In the statement accompanying its application for registration, appellee alleged June 20, 1920, as the earliest date of its use of the mark. The Examiner of Interferences sustained the opposition because op-poser was incorporated prior to applicant’s earliest date. The Assistant Commissioner reversed the decision; the ground of the ruling being that applicant uses the word “Eversharp” in connection with an arrow, as follows:
The presence of this arrow, under the view of the Assistant Commissioner, renders applicant’s mark sufficiently distinctive. In other words, he held that the mark is not “merely that of a corporate name.” The question for decision, therefore, is whether one of two corporations of different names may adopt as its trade-mark the dominating feature of the corporate name of the other, under any circumstances.

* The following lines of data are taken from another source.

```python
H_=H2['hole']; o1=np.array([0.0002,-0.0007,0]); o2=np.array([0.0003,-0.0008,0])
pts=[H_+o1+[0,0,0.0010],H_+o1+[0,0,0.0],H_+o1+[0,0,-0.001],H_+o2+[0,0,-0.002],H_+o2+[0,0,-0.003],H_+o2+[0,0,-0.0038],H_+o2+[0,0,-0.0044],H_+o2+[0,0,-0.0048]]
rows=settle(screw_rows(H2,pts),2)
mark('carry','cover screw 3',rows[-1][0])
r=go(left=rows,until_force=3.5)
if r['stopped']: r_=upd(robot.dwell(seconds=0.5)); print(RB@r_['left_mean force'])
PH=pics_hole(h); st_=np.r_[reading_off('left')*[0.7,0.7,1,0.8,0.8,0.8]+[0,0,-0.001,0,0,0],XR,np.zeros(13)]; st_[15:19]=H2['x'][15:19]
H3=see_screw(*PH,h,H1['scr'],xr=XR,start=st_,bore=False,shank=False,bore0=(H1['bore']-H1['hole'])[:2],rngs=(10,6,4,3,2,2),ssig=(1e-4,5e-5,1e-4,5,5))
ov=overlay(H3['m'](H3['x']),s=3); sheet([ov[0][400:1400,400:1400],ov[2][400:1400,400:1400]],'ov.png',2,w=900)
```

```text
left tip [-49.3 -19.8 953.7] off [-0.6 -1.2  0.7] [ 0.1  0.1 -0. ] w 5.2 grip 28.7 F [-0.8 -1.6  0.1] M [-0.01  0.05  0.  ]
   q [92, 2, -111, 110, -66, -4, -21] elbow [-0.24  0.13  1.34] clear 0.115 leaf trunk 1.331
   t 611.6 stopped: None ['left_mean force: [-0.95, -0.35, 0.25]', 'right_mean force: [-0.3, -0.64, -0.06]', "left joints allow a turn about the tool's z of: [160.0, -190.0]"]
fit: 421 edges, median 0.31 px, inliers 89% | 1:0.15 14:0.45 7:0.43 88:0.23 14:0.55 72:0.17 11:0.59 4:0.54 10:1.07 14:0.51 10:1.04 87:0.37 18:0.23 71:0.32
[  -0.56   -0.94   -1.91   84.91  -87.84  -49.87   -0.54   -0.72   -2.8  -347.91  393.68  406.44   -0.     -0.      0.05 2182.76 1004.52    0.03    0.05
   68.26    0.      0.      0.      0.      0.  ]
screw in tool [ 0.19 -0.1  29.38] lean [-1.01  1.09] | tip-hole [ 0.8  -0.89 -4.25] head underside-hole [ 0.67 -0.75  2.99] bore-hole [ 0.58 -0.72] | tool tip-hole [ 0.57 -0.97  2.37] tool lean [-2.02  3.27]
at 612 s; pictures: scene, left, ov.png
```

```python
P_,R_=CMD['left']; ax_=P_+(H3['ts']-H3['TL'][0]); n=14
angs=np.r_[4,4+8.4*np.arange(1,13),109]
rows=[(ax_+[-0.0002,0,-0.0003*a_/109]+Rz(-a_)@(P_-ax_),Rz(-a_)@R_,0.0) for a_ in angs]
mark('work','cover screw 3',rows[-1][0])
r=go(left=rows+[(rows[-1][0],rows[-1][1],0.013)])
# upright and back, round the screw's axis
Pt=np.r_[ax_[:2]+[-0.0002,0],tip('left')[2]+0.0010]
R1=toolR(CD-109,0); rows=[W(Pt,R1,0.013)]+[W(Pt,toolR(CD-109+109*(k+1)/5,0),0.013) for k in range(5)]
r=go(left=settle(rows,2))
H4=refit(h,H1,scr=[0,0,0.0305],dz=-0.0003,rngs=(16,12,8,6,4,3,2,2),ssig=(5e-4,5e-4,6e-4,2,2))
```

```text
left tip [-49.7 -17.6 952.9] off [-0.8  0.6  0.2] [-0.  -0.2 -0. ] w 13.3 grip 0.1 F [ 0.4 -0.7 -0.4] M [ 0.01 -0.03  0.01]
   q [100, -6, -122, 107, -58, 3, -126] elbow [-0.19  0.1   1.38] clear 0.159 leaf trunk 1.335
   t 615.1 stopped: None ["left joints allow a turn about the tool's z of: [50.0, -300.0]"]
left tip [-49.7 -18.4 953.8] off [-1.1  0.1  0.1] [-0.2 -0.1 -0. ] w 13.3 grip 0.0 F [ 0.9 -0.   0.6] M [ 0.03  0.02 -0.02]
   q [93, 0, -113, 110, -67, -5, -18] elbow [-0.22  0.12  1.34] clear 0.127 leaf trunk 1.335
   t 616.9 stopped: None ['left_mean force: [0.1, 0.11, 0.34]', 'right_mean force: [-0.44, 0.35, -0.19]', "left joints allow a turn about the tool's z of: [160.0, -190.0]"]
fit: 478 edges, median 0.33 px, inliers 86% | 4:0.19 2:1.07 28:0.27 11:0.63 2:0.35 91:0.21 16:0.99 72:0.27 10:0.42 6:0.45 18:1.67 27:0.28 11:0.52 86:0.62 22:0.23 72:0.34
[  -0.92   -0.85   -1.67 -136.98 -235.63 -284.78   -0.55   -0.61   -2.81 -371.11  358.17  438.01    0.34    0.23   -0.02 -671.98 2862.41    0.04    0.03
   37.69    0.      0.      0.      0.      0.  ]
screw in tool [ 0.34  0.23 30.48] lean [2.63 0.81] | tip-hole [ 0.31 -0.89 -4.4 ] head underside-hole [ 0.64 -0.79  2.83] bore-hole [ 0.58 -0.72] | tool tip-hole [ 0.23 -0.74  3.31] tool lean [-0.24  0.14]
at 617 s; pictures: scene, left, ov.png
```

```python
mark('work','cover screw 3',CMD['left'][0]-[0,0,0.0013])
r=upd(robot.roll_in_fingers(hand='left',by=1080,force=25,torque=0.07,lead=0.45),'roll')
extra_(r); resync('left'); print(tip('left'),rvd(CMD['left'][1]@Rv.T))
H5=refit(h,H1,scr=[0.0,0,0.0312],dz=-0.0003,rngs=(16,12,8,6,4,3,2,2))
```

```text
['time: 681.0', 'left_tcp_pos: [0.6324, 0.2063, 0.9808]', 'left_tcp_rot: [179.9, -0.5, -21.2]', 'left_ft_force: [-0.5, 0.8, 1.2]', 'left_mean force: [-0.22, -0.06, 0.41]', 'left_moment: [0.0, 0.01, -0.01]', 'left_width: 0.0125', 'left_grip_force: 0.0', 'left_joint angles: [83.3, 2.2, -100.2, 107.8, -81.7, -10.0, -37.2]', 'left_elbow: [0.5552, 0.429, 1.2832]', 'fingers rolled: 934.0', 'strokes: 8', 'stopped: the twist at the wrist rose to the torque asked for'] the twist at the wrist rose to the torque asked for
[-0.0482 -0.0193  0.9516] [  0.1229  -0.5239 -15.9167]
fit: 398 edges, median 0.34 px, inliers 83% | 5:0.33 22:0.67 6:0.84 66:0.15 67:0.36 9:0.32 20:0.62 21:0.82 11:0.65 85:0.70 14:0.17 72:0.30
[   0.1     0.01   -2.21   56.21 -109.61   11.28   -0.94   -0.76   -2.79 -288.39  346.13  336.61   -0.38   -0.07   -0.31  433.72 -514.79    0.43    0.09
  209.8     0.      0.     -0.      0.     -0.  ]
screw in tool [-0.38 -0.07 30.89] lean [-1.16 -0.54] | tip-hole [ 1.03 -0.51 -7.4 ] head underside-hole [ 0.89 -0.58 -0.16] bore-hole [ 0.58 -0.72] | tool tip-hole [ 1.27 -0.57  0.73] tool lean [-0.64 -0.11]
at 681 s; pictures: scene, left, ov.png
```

In National Cigar Stands Co. v. Frishmuth Bro. & Co., - App. Div-. 297 Fed. 348, at present term, we ruled that the provisions of the Trade-Mark Act (Comp. St. '§ 9490) that no mark shall be registered which “consists merely in the name of an individual, firm, corporation, or association not written, printed, impressed, or woven in some particular or distinctive manner,” do not permit an individual, firm, corporation, or association of another name to affect the good will of an established individual, firm, corporation, or association, built up under his or its name, through adoption of that name as a trademark, that the real purpose of these provisions was to permit an individual, firm, corporation, or association to register his or its name as a trade-mark, provided that the registration be so accomplished as not to prevent a like use of the same name by others similarly entitled.
The decision, therefore, is reversed, and the opposition sustained.
Reversed.
SMYTH, Chief Justice, dissents, upon the ground that applicant’s mark does not consist merely in the corporate name of the opposer.